The different studies all suggest that there is a correlation between sleep and the many complex functions of memory. Harvard sleep researchers Saper and Stickgold[32] point out that an essential part of memory and learning consists of nerve cell dendrites sending information to the cell body to be organized into new neuronal connections. This process demands that no external information is presented to these dendrites, and they suggest that this may be why it is during sleep that we solidify memories and organize knowledge.

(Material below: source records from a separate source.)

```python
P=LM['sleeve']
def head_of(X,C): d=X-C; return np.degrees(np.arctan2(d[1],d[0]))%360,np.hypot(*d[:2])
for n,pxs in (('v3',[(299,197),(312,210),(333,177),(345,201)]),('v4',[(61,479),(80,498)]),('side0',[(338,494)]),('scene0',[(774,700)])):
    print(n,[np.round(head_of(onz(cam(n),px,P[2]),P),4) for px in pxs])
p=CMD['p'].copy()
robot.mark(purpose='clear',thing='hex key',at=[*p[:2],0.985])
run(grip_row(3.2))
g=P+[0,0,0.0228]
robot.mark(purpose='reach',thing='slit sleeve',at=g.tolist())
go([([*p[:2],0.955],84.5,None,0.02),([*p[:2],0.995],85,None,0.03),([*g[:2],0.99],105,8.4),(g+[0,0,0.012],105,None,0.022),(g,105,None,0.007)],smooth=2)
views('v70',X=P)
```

Further information: Sleep and learning, Sleep and creativity
[edit] Preservation
The "Preservation and Protection" theory holds that sleep serves an adaptive function. It protects the person during that portion of the 24-hour day in which being awake, and hence roaming around, would place the individual at greatest risk. Organisms do not require 24 hours to feed themselves and meet other necessities. From this perspective of adaptation, organisms are safer by staying out of harm's way where potentially they could be prey to other, stronger organisms. They sleep at times that maximize their safety, given their physical capacities and their habitats. (Allison & Cicchetti, 1976; Webb, 1982).
However, this theory fails to explain why the brain disengages from the external environment during normal sleep. Another argument against the theory is that sleep is not simply a passive consequence of removing the animal from the environment, but is a "drive": animals alter their behaviors in order to obtain sleep. Therefore, circadian regulation is more than sufficient to explain periods of activity and quiescence that are adaptive to an organism, but the more peculiar specializations of sleep probably serve different and unknown functions.
Moreover, the preservation theory does not explain why carnivores like lions, which are on top of the food chain, sleep the most. By the preservation logic, these top carnivores should not need any sleep at all. Preservation does not explain why aquatic mammals sleep while moving. Lethargy during these vulnerable hours would do the same, and will be more advantageous because the animal will be quiescent but still be able to respond to environmental challenges like predators etc. Sleep rebound that occurs after a sleepless night will be maladaptive, but still occurs for a reason. For example, a zebra falling asleep the day after it spent the sleeping time running from a lion is more and not less vulnerable to predation.